Con los años aprendí a disimular, aparentando ser como los demás, fingiendo que Él no existía, aunque sólo por estética y nada más, nunca por convicción. Qué sé yo, quizá con el vano anhelo de lograr confundir a los menos sagaces y así gozar por unos minutos de esa breve cuota de ficticia normalidad a la que todos tenemos derecho...

Pero era inútil. Bien lo sabía yo. Los chismosos comentaban, porque, tarde o temprano, el Animal se presentaba, grotesco, inexorable, despiadado, salvaje, a veces obsceno, siempre inoportuno, con esa cruel sonrisa de simio perverso, para hacer de las suyas y arruinar toda la belleza posible.

Jamás albergué ilusión alguna, nunca vivió en mi pecho esa ficción llamada esperanza. Esa mentira. El Animal, minucioso, amputaba cualquier sentimiento digno de ser sentido. Él destruía lo hermoso, la elegancia y la armonía.

Y esa fue mi vida hasta que te conocí, amor. Entonces. Sí, lo recuerdo, fue entonces cuando comprendí que otros mundos eran posibles. Otros multiversos. Tú te enfrentaste a Él y lo desterraste con el poder de tus besos. Tú lo despeñaste sobre ese averno oscuro, profundo y hediondo del que nunca debió salir.

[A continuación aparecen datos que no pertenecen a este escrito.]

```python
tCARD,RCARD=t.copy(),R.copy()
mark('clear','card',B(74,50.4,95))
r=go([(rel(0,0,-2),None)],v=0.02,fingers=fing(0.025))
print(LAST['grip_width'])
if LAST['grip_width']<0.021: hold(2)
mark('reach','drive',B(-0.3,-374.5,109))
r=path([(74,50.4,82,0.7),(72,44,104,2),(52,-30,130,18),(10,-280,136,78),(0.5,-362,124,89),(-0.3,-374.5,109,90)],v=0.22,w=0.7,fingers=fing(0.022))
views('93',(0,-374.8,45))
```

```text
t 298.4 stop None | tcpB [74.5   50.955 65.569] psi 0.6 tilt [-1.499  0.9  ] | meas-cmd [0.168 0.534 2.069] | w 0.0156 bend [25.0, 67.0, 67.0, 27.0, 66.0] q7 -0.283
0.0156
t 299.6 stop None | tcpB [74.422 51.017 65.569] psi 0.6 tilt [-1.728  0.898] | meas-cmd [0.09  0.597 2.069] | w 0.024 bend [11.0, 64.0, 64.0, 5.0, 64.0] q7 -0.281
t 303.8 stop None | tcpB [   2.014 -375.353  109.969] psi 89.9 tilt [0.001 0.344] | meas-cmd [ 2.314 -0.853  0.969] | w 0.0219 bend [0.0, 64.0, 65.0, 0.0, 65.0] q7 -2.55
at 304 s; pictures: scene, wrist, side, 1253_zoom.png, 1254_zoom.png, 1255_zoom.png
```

Tú.

Ya no le tengo miedo, amor. Desde el día de su naufragio amargo en el mar de tus abrazos, el Animal ya no es temible. Dejó de inspirar el terror aciago, el pavor y la pena negra; pues hoy, desorientado y confundido, busca Ítaca sin rumbo ni norte.

Tú me salvaste, amor, del Animal y de mí mismo.